My belief is that this is not enough to warrant a listing in Google. Since at its most basic sense Digg only offers a link to the actual story, then that story should occupy that position within Google, not the Digg link. I believe content publishers actually lose the chance to see that visitor because the person has to click twice and even understand that they must do that. And I am talking about mainstream non-diggers now, not the group who already understands what Digg is for.

William Burn:
Quote:

Digg.com is acting as a gateway to the great content which would (usually) have been lost in Google’s monolithic index, never to be found or stumbled upon by searchers. Additionally, as a counter to his “the person has to click twice and even understand that they must do that” statement, the Digg.com interface is very easy to use, it’s almost an exact clone of a Google result (a big blue link/title with description underneath) so the user will already be familiar with it, as a result the user would not be confused by it and will find their way to the content they were looking for; that’s if the content still appeals to them after reading the accompanying description.

Personally, I am a bit conflicted on this issue. Digg obviously has the ability to provide extra search engine exposure for content. If said content is on a site that doesn't rank well in the SE's then the Digg listing can help guide traffic to the content.
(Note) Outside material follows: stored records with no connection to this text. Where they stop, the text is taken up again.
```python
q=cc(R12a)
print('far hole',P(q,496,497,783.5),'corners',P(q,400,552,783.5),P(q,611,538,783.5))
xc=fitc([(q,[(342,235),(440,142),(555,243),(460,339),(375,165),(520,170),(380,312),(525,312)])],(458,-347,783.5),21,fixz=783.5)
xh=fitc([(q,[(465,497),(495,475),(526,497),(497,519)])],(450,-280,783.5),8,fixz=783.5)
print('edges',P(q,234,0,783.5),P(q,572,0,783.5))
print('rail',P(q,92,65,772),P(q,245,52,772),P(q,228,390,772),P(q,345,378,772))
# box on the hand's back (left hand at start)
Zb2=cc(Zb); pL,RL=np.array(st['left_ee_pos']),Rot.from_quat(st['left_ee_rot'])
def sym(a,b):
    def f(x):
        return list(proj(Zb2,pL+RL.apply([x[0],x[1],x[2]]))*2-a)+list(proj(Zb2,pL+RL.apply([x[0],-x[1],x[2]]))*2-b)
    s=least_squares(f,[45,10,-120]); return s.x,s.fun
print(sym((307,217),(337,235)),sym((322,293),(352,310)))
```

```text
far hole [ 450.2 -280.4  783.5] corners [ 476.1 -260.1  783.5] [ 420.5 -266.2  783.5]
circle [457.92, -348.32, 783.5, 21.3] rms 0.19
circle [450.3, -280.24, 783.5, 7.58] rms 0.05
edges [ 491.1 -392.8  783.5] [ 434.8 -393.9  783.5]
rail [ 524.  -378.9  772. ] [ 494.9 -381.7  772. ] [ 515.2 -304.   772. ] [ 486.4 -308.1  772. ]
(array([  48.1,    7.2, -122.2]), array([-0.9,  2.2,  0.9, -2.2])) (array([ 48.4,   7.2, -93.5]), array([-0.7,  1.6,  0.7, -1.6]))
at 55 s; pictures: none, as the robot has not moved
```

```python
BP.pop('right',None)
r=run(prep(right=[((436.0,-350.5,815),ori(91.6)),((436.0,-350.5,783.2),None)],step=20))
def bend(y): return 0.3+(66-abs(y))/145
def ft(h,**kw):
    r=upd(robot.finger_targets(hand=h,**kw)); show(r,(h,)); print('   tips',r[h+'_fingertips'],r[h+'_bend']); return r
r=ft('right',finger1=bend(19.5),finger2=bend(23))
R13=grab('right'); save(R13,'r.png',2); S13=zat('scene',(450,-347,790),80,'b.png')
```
However, as Allen said, Digg is just listing a sentence or two of the content. That's not nearly enough and really that listing shouldn't come before the actual content that Digg is pointing to. So, IMO google and the other SE's should figure out a way to rank the original content before Digg's listing, perhaps with the Digg listing (and the subsequent discussion on the topic) as a sub-listing. This could be done for any and all of the major social bookmarking sites that link to that specific story.

What do you think?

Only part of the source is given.